We dust ourselves off and begin to make our way back to Yamaku as the sun finally begins to sink over the horizon. As we walk together in comfortable silence, ideas begin to swim through my head. Tanabata is coming up, after all...



“You And I Both” is a song by Jason Mraz.

Re: You And I Both (Shizune)

Posted: Mon Mar 19, 2012 2:01 pm
by Cally
Already said this on /vg/ before, but once more can't hurt - really like this story, more Shizune is always a good thing! :D

Re: You And I Both (Shizune)

Posted: Mon Mar 19, 2012 6:58 pm
by stanman237
Great story but try to use prose form instead of a script form because its not a VN or a play

Re: You And I Both (Shizune)

Posted: Tue Mar 20, 2012 4:54 am
by Scissorlips
Cally wrote:Already said this on /vg/ before, but once more can't hurt - really like this story, more Shizune is always a good thing! :D
Once more definitely can't hurt. Thank you very much, you can count on more Shizune from me.
stanman237 wrote:Great story but try to use prose form instead of a script form because its not a VN or a play
Thank you for reading. Personally I thought it was in first-person present tense prose and not script, but it's been about five years since I wrote anything before this period so I may be a bit rusty on technical details.

I don't know the etiquette of posting new threads, so I may post another story in a few days to a week's time, I don't want to shove my work in people's faces. Everything I have done so far is in my pastebin, I would gladly take feedback from any of them here if anyone so desires.
Enough attention whoring on my end.

Re: You And I Both (Shizune)

Posted: Tue Mar 20, 2012 11:10 pm
by Rikabro
I'm not sure what the guy who accused you of writing in script was getting at. This is pretty clearly a prose style.

There are a lot of things I love about this story.

First, I love Hisao's introspection. I love how he reflects on Shizune, on his surroundings, internalizes them, etc. It's my favourite kind of first-person narrative and it really makes him come alive.

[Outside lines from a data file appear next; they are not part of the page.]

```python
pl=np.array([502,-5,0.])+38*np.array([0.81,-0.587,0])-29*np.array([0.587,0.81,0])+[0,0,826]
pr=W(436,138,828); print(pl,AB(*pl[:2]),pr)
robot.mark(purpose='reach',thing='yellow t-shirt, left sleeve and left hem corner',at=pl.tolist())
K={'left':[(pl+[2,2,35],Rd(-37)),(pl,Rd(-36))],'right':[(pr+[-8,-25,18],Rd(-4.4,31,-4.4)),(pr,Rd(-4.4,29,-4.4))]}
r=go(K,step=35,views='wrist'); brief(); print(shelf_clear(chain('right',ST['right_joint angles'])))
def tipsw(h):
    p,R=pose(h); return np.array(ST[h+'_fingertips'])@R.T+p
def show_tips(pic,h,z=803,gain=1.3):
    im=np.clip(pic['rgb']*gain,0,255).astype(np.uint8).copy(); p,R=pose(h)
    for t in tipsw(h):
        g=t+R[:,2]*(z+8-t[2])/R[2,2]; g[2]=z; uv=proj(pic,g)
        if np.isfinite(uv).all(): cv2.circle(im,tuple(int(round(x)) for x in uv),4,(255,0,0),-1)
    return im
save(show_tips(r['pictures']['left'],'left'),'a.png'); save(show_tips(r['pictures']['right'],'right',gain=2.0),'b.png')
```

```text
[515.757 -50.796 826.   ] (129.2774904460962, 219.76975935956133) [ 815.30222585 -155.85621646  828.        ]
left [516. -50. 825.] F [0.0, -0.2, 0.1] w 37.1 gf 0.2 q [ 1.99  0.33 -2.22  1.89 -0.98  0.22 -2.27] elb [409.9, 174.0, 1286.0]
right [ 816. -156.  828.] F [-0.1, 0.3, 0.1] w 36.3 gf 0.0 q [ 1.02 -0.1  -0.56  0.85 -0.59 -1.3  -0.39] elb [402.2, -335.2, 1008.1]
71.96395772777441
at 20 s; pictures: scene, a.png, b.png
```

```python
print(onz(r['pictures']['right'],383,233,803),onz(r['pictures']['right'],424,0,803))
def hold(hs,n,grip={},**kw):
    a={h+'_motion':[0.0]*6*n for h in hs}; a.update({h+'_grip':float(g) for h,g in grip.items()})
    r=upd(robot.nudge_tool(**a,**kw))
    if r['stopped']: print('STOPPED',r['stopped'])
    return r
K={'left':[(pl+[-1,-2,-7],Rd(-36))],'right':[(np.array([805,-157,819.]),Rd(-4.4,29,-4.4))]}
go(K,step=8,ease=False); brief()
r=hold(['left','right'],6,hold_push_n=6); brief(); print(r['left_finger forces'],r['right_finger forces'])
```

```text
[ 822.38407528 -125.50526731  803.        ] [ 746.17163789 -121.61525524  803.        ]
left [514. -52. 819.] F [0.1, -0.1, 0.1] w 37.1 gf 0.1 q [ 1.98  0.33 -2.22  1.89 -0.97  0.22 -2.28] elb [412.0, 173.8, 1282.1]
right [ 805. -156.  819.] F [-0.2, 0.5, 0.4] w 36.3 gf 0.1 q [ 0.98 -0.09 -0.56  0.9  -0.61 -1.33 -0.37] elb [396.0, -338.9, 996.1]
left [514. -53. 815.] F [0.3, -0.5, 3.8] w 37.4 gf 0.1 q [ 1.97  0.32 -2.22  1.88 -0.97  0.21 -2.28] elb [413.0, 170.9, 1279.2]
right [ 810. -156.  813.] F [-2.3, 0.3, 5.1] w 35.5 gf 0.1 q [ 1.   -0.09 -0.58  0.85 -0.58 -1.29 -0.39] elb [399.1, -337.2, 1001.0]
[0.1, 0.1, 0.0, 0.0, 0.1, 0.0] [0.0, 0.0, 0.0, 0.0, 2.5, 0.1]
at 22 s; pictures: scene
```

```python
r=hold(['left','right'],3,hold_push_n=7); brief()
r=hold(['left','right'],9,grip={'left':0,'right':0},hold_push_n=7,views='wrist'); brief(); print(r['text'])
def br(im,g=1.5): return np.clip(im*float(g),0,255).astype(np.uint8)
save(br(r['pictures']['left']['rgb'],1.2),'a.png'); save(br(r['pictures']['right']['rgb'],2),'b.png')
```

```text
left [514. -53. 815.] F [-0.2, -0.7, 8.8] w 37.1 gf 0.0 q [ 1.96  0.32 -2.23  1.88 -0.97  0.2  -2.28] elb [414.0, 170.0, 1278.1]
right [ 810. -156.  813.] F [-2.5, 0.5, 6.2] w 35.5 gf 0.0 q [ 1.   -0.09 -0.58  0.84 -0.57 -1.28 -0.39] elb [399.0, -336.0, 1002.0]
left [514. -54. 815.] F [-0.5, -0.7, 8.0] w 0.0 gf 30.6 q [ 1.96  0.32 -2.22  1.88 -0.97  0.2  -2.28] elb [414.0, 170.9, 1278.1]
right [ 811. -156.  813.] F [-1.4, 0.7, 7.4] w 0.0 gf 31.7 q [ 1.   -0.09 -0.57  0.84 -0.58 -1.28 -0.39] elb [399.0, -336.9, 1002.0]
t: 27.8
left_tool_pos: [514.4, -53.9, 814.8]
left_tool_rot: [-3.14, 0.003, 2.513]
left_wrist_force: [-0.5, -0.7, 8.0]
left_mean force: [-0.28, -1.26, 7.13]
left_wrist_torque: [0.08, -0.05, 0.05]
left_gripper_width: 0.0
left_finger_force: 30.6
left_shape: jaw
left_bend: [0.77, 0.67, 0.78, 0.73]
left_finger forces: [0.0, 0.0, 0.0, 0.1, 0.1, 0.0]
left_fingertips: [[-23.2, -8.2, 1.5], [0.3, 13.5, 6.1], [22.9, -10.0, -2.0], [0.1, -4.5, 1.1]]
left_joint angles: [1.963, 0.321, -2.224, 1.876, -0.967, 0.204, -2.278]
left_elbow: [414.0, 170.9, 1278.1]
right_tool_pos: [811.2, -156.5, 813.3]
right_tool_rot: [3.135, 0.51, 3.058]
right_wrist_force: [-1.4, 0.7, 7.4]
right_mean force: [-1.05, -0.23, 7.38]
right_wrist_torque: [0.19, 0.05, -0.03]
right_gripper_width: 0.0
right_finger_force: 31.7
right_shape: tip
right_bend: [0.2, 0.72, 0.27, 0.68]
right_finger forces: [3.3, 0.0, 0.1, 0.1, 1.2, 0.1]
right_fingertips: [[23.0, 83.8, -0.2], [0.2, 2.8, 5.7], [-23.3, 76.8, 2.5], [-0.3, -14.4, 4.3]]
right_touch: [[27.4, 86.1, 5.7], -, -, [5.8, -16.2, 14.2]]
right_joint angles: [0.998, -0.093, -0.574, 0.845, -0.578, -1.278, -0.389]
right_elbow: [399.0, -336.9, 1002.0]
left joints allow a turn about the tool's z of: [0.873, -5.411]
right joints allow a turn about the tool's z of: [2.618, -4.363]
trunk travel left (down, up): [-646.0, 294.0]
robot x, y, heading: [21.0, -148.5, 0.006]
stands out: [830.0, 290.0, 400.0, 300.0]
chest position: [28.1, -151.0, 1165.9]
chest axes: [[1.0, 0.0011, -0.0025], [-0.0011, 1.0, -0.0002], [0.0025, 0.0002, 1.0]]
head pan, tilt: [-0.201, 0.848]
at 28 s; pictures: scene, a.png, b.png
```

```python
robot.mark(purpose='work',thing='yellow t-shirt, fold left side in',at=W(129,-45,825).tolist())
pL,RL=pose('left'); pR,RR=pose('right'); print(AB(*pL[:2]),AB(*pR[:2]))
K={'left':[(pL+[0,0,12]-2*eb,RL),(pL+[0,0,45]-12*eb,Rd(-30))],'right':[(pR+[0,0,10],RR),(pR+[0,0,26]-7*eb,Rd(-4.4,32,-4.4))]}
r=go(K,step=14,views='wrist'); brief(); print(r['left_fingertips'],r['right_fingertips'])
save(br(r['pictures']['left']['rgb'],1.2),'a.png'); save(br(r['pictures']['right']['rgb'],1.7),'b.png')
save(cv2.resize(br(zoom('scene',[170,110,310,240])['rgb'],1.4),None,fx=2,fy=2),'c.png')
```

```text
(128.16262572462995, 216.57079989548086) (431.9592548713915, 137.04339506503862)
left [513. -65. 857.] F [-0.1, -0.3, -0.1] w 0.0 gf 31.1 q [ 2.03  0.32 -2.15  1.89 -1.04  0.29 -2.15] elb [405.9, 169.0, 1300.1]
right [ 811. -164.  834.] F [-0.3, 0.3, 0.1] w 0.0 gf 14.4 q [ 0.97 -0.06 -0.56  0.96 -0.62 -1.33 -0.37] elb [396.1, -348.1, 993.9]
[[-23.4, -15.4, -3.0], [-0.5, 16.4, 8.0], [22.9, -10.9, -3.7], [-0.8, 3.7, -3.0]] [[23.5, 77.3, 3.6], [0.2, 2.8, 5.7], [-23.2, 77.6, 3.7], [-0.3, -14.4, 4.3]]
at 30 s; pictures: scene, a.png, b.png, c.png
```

Second, I love how Hisao actually has heart problems for a change. Shizune's route didn't really play up that angle at all.

Finally, I was not prepared for Shizune's tender moment when she revealed what her prize would be. And it gave way to what was really a touching moment between them. I think the actual Shizune route was seriously lacking in that kind of bonding between Shizune and Hisao. Glad to see it supplemented in so many of the fan creations.

I think you made me enjoy Shizune more than I used to.

Glad to see you posting here, Scissorlips. It's fun watching the KS General pastebinners migrate here one by one. Looking forward to a lot more of your work.

Re: You And I Both (Shizune)

Posted: Wed Mar 21, 2012 12:39 am
by bradpara
Rikabro wrote: I think the actual Shizune route was seriously lacking in that kind of bonding between Shizune and Hisao. Glad to see it supplemented in so many of the fan creations.

I think you made me enjoy Shizune more than I used to.

Glad to see you posting here, Scissorlips. It's fun watching the KS General pastebinners migrate here one by one. Looking forward to a lot more of your work.
Well I am of the opinion that there actually a good deal of bonding in Shizune's route, you simply have to squint a little and read between the lines in order to see it. But this Shizubro has assaulted that deceased equine a few too many times.

I you haven't already please check out "Weekend at Hisao's" aby themocaw, "Shizune's Epilouge" that you could probably find in a lot of places and my fic "Family Game Night" also on this site. If you want to see more Shizune stories.